One reason the proposed rate increase came in lower than expected is CMS actuaries’ estimate of spending growth in traditional Medicare, which helps determine payment benchmarks for MA. For 2027, CMS shared in a January 26 news release that it used an effective growth rate of 4.97%, below what many analysts had predicted.

CMS noted that these estimates often change before rates are finalized in April as more data become available. When factoring in ongoing trends in billing and coding, CMS expects overall MA payments to rise by about 2.54% in 2027 once estimated risk score growth is included.

The proposal also includes a change that could impact some insurers. CMS plans to stop counting diagnoses from supposed unlinked chart reviews when calculating risk scores starting next year. Under current practice, insurers can review medical charts to identify diagnoses that raise payments even if those diagnoses are not tied to a specific medical visit.

CMS shared in the release it estimates removing payment for unlinked chart review diagnoses would reduce MA payments by about 1.53%. Diagnoses found through chart reviews would still count if they are connected to an actual medical service, such as a doctor visit.

Federal oversight agencies, including the HHS Office of Inspector General (OIG), have warned for years about unlinked chart reviews and other coding practices. According to The Journal, the OIG has said these practices can lead to payments that may not be justified and benefit some insurers more than others.
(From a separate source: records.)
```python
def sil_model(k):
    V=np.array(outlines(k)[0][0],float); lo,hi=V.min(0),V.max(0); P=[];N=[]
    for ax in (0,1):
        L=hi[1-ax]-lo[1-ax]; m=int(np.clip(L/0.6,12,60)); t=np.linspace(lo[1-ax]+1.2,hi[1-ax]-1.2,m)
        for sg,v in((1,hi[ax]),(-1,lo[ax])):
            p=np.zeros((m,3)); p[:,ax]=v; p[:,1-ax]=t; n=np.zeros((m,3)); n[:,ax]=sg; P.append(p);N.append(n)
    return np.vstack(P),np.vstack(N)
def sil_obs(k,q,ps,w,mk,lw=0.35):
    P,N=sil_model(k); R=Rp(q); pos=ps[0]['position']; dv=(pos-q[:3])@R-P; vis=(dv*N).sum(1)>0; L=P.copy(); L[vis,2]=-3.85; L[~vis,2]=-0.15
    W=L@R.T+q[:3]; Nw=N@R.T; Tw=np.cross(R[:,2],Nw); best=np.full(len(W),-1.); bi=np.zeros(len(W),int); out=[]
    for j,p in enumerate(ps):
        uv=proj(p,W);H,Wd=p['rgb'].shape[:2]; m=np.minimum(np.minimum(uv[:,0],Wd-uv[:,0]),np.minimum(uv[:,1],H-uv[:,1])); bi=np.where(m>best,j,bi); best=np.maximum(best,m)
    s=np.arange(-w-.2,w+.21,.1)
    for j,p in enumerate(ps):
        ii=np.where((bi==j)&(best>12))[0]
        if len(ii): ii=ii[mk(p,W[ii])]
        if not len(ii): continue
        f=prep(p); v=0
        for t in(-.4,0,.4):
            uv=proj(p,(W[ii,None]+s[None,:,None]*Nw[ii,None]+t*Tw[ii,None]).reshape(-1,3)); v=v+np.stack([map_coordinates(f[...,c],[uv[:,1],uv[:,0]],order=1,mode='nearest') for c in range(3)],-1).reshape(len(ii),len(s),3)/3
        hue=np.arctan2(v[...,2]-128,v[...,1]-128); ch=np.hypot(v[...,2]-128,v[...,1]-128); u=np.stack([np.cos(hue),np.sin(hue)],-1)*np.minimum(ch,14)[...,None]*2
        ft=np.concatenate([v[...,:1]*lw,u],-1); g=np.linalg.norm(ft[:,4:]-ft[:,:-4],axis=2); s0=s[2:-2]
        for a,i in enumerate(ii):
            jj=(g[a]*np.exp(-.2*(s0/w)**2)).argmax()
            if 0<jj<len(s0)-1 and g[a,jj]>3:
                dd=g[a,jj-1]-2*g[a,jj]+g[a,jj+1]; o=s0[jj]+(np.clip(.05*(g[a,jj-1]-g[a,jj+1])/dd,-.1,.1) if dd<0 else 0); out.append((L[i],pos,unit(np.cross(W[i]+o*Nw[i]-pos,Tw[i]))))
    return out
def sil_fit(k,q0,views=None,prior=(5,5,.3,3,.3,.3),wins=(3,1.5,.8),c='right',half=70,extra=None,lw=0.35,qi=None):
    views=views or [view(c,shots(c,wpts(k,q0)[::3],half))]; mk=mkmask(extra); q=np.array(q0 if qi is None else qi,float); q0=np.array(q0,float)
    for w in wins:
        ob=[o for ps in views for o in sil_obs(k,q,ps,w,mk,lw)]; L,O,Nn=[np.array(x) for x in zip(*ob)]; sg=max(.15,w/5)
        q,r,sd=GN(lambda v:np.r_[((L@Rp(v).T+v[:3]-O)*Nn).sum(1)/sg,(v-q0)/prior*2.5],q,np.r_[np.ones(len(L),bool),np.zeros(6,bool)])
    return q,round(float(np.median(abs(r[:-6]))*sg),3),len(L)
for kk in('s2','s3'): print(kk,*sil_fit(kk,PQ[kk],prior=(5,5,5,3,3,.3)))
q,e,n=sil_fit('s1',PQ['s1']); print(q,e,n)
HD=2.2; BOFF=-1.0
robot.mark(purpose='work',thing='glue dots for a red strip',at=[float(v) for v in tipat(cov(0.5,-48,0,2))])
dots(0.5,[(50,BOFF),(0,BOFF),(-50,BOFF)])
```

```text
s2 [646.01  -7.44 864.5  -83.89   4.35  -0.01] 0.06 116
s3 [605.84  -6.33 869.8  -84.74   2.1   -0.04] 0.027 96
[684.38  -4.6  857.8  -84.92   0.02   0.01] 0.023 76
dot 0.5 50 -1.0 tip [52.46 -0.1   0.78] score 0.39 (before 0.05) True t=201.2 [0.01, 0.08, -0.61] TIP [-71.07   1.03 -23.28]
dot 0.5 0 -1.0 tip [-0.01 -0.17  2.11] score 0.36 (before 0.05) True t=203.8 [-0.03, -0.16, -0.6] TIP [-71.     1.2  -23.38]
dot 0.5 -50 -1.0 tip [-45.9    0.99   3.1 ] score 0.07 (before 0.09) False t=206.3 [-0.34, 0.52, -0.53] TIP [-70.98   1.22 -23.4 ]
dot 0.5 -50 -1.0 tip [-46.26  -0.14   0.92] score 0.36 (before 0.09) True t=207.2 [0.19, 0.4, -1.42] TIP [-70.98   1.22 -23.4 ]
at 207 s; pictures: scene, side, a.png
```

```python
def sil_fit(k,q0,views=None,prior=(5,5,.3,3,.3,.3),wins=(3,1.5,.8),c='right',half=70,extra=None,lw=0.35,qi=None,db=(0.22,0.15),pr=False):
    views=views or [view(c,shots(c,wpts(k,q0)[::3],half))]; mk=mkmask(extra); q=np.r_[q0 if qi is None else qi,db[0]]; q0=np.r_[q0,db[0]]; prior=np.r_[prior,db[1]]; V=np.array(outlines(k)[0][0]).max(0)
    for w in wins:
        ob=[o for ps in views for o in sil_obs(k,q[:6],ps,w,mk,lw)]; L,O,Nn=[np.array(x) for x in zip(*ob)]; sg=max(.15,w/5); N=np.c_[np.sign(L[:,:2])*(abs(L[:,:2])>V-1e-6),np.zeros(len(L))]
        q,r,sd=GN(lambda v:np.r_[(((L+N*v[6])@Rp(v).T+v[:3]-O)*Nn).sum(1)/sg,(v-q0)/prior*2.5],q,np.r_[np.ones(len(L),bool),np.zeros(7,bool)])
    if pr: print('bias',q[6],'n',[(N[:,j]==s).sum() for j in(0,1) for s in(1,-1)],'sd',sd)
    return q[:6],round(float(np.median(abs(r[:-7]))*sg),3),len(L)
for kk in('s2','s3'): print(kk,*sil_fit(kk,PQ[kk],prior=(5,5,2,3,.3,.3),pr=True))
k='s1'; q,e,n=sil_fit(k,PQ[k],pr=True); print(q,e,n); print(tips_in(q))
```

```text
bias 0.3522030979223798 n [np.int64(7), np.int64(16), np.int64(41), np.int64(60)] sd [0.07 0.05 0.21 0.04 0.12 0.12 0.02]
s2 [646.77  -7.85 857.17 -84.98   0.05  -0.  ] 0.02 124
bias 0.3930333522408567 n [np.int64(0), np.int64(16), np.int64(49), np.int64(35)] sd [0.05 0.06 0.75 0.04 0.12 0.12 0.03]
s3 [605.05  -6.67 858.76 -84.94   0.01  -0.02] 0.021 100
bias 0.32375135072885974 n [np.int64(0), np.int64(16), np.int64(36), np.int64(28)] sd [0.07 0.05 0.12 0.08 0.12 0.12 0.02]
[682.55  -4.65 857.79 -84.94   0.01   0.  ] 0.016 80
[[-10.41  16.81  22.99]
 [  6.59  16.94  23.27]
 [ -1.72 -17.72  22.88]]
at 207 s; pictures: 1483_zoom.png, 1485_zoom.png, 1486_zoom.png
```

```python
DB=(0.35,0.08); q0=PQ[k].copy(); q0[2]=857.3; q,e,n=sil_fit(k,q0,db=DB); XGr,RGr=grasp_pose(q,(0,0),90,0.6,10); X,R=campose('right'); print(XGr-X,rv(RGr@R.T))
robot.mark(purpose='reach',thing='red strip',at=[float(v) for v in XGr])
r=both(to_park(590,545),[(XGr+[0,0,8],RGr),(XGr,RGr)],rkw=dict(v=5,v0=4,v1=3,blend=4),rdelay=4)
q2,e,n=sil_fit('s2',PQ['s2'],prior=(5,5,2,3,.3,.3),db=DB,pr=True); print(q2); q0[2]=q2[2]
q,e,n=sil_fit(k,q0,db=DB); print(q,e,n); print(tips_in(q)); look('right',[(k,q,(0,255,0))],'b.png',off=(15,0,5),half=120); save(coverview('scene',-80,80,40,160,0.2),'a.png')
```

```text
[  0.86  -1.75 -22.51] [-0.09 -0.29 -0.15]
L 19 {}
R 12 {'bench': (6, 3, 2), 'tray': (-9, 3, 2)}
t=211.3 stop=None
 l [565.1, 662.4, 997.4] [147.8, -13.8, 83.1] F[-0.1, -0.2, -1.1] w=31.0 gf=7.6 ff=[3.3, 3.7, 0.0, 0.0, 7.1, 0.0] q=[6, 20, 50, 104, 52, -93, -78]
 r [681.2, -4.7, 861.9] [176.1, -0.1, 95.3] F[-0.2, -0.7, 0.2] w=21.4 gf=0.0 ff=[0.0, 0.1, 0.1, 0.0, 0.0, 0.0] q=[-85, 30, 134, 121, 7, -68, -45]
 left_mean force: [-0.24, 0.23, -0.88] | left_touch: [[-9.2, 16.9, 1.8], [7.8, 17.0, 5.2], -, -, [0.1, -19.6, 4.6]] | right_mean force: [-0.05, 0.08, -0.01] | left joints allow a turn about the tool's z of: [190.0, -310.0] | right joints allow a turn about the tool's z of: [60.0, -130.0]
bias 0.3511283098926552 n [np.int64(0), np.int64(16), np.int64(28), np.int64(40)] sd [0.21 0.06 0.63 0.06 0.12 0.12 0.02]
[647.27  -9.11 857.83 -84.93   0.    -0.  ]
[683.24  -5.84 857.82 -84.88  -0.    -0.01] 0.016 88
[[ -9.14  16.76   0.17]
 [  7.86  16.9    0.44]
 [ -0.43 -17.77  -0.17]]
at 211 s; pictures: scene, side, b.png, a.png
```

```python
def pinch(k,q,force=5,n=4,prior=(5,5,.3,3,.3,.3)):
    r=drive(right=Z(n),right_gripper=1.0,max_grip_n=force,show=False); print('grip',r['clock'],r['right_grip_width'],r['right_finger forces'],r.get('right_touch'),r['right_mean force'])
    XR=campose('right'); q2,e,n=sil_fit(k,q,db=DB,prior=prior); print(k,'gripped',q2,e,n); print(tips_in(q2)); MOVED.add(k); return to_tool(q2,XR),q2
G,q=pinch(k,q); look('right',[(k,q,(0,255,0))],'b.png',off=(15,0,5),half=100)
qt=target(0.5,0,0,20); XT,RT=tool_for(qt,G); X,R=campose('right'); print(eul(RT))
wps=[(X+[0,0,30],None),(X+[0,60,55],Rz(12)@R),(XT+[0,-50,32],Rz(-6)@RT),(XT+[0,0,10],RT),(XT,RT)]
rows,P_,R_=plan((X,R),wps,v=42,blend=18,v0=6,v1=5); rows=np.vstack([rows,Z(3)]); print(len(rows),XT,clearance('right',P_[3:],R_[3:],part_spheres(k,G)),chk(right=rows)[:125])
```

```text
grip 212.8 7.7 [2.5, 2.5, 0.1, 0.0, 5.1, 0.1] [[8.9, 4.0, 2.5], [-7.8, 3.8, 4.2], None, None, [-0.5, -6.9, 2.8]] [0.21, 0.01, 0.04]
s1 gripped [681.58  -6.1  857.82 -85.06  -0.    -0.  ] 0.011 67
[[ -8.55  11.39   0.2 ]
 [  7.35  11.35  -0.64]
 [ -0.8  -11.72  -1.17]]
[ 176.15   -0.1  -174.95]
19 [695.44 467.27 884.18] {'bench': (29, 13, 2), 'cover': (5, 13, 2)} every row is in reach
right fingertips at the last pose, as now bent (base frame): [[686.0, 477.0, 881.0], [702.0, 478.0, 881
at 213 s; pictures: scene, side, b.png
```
In a 2021 report, the OIG said UnitedHealth Group received sizable payments linked to these practices, though the company said its chart review programs follow Medicare rules.

Following yesterday’s update, organizations in the industry responded quickly, warning the proposal could affect coverage and costs for beneficiaries.

AHIP, which represents large national insurers, said flat funding at a time of rising medical costs could force tough choices.

“If finalized, this proposal could result in benefit cuts and higher costs for 35 million seniors and people with disabilities when they renew their Medicare Advantage coverage in October 2026,” Chris Bond, an AHIP spokesperson, said in a released statement.

The Alliance of Community Health Plans, which represents nonprofit and regional insurers, took a more mixed view. While ACHP criticized the proposed rates as unrealistic due to rising costs, it supported CMS’ effort to update the risk adjustment system and reduce incentives tied to coding intensity.

“CMS’ proposal to exclude unlinked chart reviews from risk scores is a welcome step,” Ceci Connolly, ACHP President and CEO, said in a shared statement. “We look forward to reviewing the details to ensure less-resourced and regional plans are not unintentionally disadvantaged.”

Connolly added that that fairer risk adjustment could help support a more stable MA program if carried out carefully.

CMS will accept public comments on the proposed 2027 Medicare Advantage and Part D policies through February 25. The agency is expected to release final payment rates by early April, leaving insurers and investors watching closely.